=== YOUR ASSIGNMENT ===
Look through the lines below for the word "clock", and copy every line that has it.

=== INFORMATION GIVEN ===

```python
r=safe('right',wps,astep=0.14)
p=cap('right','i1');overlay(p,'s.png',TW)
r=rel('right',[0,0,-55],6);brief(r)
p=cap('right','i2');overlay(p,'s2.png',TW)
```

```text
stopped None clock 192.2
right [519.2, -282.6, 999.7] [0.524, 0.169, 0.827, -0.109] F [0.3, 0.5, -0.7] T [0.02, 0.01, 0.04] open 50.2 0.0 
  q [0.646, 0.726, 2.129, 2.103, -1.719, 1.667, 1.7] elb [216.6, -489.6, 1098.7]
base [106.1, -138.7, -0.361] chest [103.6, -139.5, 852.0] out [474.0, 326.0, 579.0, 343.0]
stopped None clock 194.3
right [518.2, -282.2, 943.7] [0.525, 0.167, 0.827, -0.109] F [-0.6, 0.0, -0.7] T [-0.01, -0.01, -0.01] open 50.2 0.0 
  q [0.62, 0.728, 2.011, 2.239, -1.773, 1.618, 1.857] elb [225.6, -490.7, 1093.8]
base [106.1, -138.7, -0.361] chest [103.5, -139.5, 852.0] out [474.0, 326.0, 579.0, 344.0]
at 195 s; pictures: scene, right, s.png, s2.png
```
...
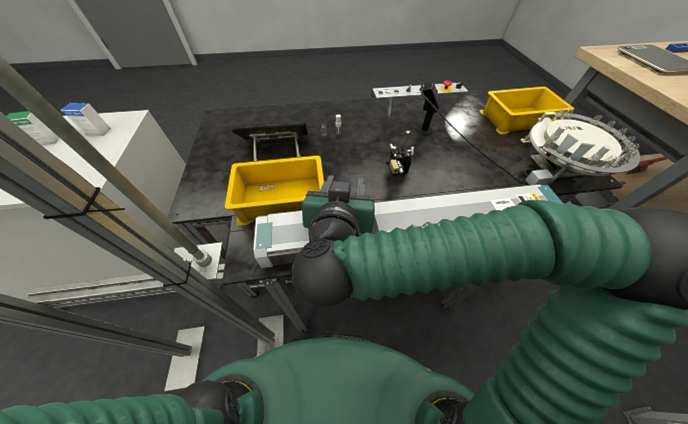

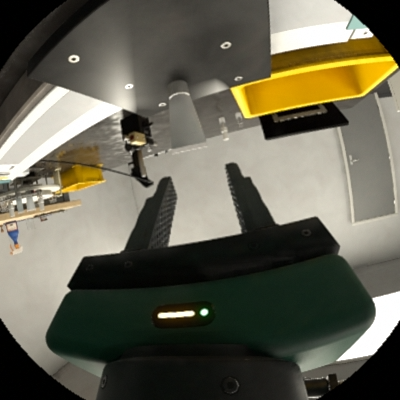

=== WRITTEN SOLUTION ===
stopped None clock 192.2
stopped None clock 194.3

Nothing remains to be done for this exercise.